敵一人一人を、はっきりと捉える事ができた。
ナイフ、包丁、斧、銃、防弾チョッキ。
戦争でも起こすかのような武装をした集団だった。
ただ、数が多ければ多いほど、こういった状況下では不利になりやすいことを、俺は知っていた。
「...結局は数だけ、か」
計画性もなければ、チームワークもない。
俺なら、警察を動かすことはもちろん、誰にも気づかれずにメインシステムを破壊することだってできる。
見たところ、寄せ集めの集団のようだったため、それは不可能に近いのだろう。
「まともに武器も使えなければ、こうなるのも当然だ」
俺は、地に伏せた数十名の敵を見下しながら言った。
そう、結局のところ、雪崩のように向かって来ている敵の集団で、脅威になるのは最前にいる奴らだけなのだ。
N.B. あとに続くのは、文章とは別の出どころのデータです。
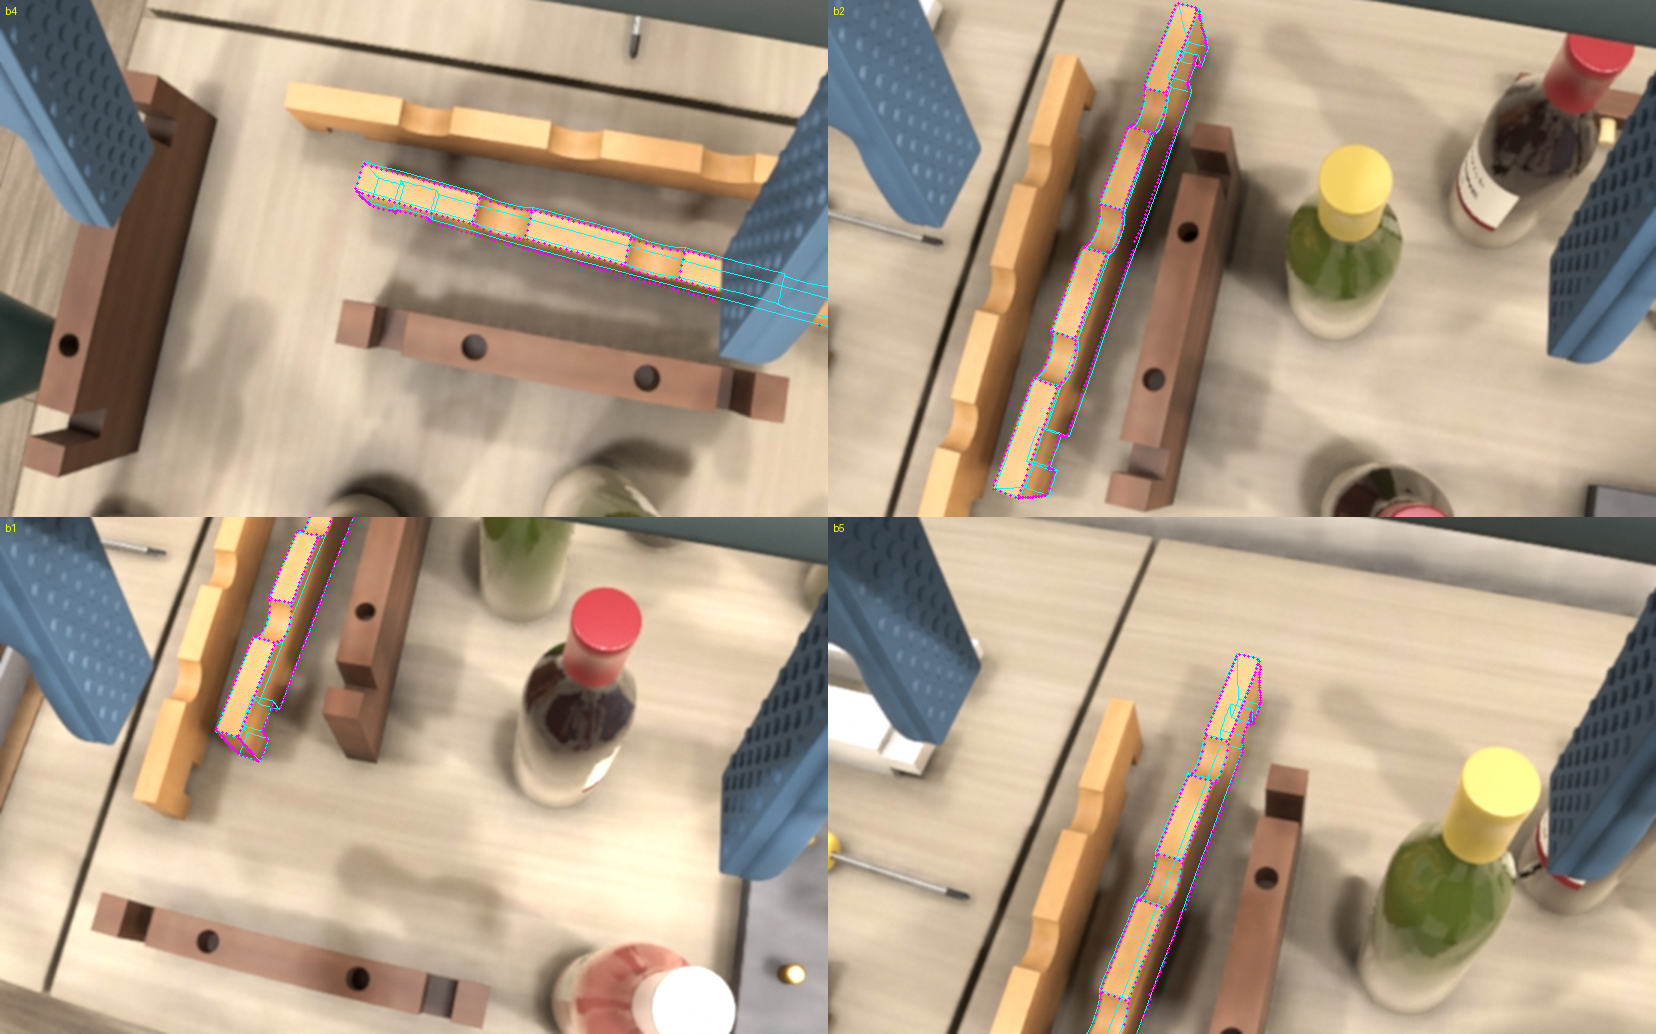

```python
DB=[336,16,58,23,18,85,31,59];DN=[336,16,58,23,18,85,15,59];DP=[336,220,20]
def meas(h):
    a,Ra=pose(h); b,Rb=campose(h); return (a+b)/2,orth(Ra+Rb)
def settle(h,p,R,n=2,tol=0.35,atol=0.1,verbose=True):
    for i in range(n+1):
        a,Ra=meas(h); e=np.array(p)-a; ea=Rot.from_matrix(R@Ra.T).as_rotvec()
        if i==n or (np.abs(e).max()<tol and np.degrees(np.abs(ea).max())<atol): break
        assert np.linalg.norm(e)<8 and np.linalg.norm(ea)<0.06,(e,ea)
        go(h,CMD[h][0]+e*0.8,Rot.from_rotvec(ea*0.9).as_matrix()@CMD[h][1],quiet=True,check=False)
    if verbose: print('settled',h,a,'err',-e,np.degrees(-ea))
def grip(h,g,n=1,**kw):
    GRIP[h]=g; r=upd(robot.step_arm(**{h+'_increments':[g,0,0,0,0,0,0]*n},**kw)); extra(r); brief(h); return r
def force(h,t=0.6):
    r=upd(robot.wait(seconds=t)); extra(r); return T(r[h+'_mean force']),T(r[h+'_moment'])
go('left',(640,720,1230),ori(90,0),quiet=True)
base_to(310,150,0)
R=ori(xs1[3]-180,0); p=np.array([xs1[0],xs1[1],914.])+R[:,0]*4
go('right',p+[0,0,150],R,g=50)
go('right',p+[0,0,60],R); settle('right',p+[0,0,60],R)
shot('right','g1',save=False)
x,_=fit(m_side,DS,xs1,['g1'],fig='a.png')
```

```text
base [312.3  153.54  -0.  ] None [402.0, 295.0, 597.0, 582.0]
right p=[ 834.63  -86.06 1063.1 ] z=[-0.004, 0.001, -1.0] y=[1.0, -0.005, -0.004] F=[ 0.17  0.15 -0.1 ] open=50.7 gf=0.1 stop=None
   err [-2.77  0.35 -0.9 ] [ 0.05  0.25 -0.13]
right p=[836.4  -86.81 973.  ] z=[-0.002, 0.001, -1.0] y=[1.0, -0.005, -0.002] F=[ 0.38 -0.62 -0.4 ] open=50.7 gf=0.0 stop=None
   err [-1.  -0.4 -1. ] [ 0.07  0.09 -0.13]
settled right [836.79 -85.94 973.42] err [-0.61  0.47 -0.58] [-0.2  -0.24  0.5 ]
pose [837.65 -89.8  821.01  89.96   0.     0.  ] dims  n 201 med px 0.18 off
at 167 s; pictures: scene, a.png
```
後ろにいる奴らは、前の仲間に当たることを恐れて、武器も振れず、銃も撃てない。
集団で敵に向かうデメリットは、そこにある。
俺の実力を恐れたのか、もう俺に立ち向かってくるやつはいなくなった。
ただ、そこで慈悲を与えれば、またこいつらは犯行に及ぶ可能性がある。
俺は容赦なく、目の前にいる全ての人間を殲滅しにかかった。
あれだけいた敵も、最後の一人になった。
俺は、目の前の男から異様な存在感を感じていた。
「おまえは、この集団のリーダーか何かか?」
その男は、狂気的な笑みを浮かべた。
ゾッとした、まるで男がこの世の存在じゃないような感覚に襲われたからだ。
「全ては、人々を地に還すために…」
目の前で、あり得ない光景が広がった。
男は、自分の首元にナイフを刺し、力なく倒れた。
男の首から、ありえない量の血が吹き出している。
俺は恐ろしくなって、すぐに本部に連絡を取った。
「光綺だ、敵は全て殲滅した、ただ男が一人、自殺した」
しかし、一向に返答は返ってこない。
しばらくして、かすかに声が聞こえてきた。
「……か…がせん…いる………きて……れ」
何かがあった。
そう思った俺は、急いで本部に戻ることにした。